Juliana Hatfield
Blood
AMERICAN LAUNDROMAT
7/10
At the end of 2019, Juliana Hatfield released an album of covers of songs by The Police. Like her record of reinterpreted Olivia Newton-John songs the previous year, Juliana Hatfield Sings the Police demonstrated her inventiveness even when operating within somebody else’s framework. Blood, however, is a fever dream entirely of the indie legend’s own creation.
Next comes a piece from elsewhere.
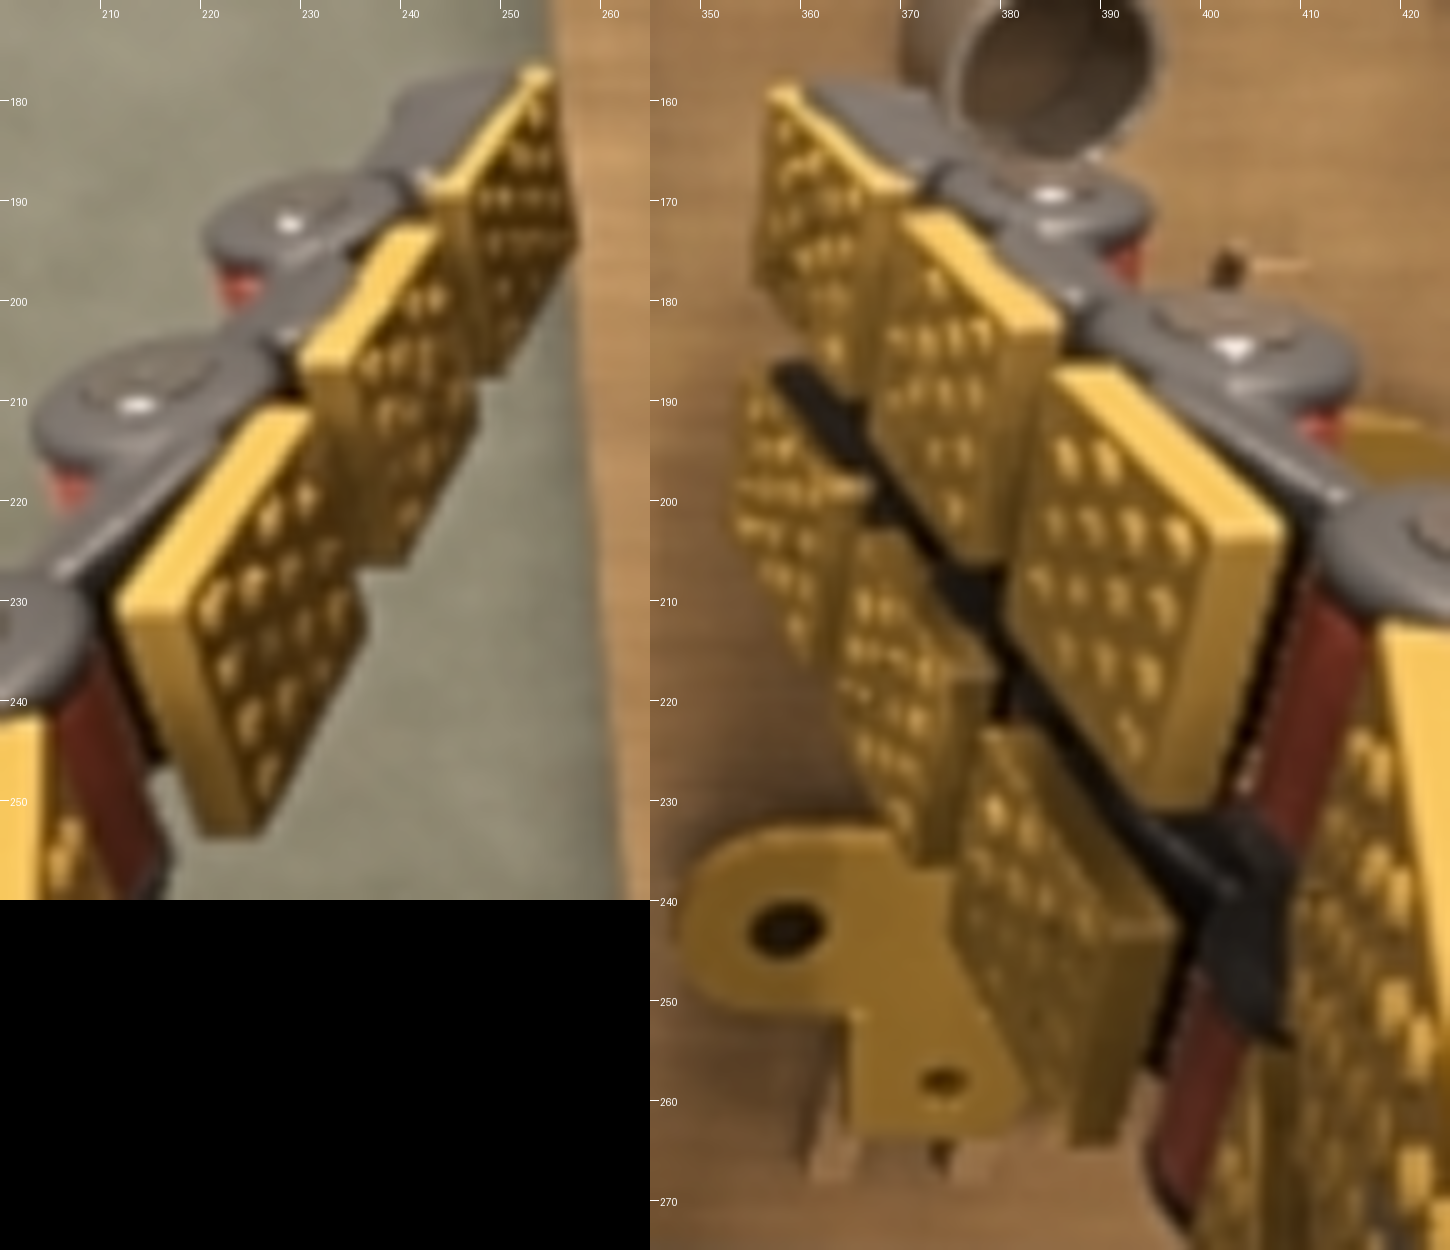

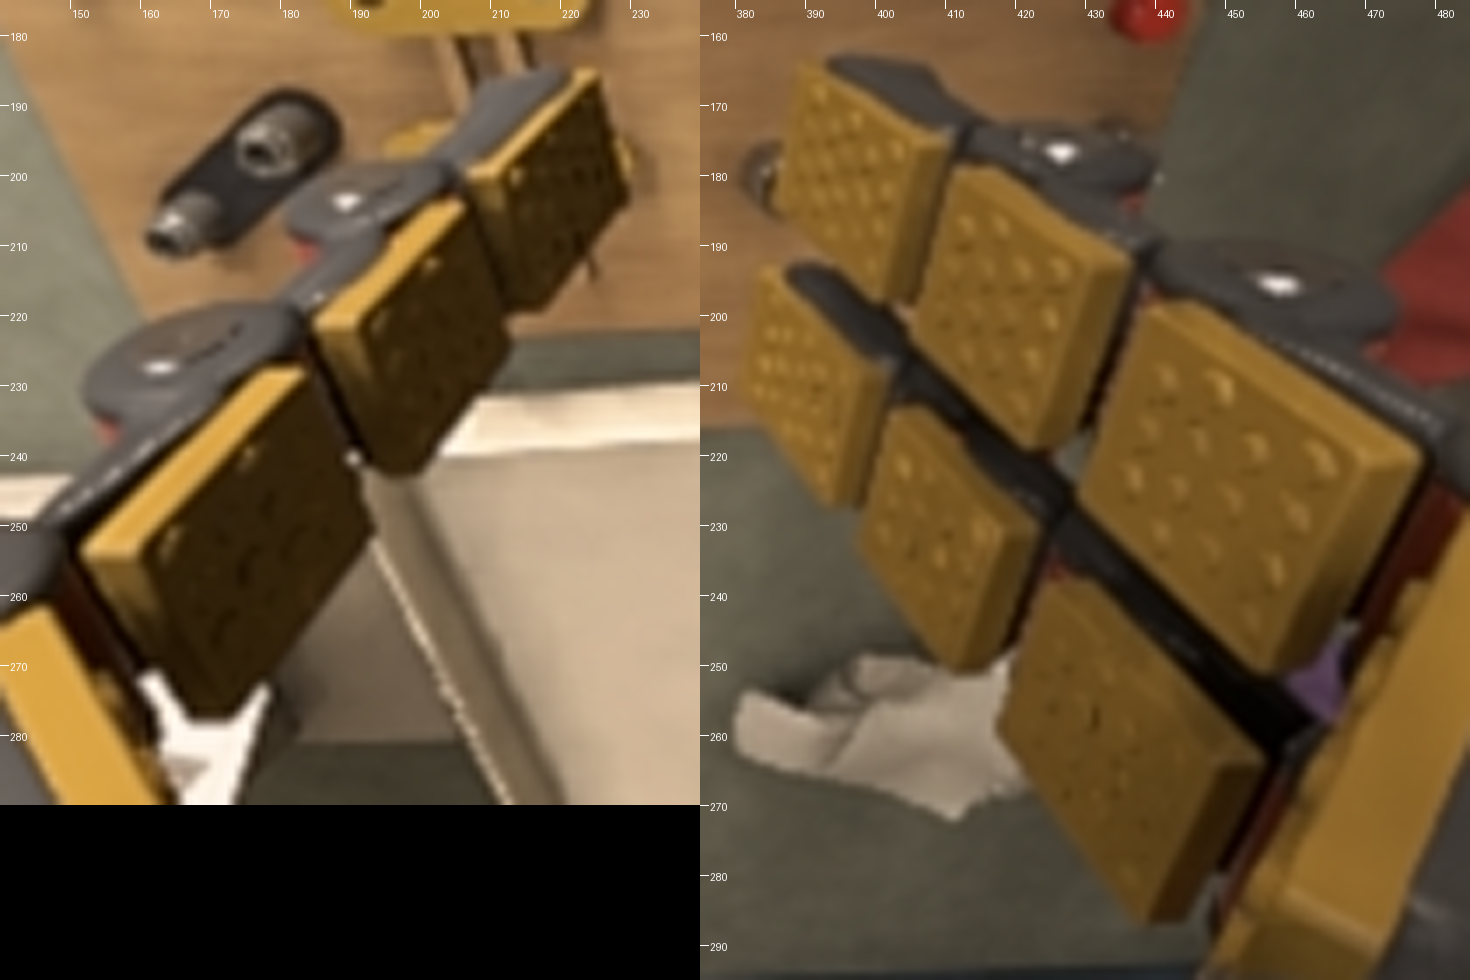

Her 17th collection of original solo material is an unashamed outpouring of the red stuff—the sonic equivalent to that elevator scene in Kubrick’s The Shining, albeit not quite as terrifying. Or at least not the same kind of horror. On “Nightmary,” for example, she laments the state of the world over an uplifting yet awkwardly melodic chug. “I’m living in a nightmare and I can’t wake up / The whole world is controlled by fascist, bloodsucking thugs,” she sings with almost cheery nonchalance, before immediately mourning how she “lost another friend to Jesus.” A short while later she sings (literally) one of the most hard-hitting lines on the album: “I had to punch myself in the face to get myself out of bed.” There’s an insouciance to the delivery, but it nevertheless captures the pernicious evils lurking in plain sight in this ever-dystopian country, all of which manifests itself in her crimson, image-rich lyrics.
One of the best examples of that is found in the next, almost early-Eels-y, song, “Had a Dream.” In it, Hatfield—or the character in her song, or both—recalls an act of murder committed while she was sleeping: “You staggered, screaming bloody and unbelieving that anyone would ever punish you for all of the traitorous things that you do.” And then comes the real kicker: “It was a very American dream.” That line completely shifts the focus from private, personal violence to a more public and political one. There are also, undoubtedly, parallels to be drawn between the song’s title and subject matter and Martin Luther King Jr.’s famous 1963 speech, but while the gore on these songs is unrelenting, the proselytizing is more subtle—more to be dug up than buried beneath. At the same time, her disenchantment and disgust is undeniable.
Interestingly, “Splinter” goes against that grain to some extent. Riddled with loss, it offers up a more emotionally delicate and vulnerable side to the album, but remains a seething indictment of post-Reagan politics in the U.S. and the late-stage capitalism that rules this country, the terrorism of which has been exposed for all to see as a result of the coronavirus pandemic: “I plan on winning the lottery / Move to the ocean / Away from all the monetization of every little thing.”
Musically, it’s really only the jittery, abrasive, and unnecessary quasi-funk of “Chunks” that doesn’t sit particularly well, though its hyperviolent words (“Someone’s gonna take your hand / And break every finger / Shove a tube sock in your mouth / To stop the sound from coming out”) fit perfectly with the rest of the album, like a screwdriver in an ear canal. It all comes to a climax with “Torture,” an easy-going song that dwells on the more psychological aspects of its title than the physical, but which also extend to that widescreen, universal outlook that permeates this record. “Wrest your soul / Out of control,” Hatfield sings almost gleefully. The song’s sunny disposition is very much at odds with that message, but—as with the rest of this album—there’s never a moment that you don’t believe what she’s singing.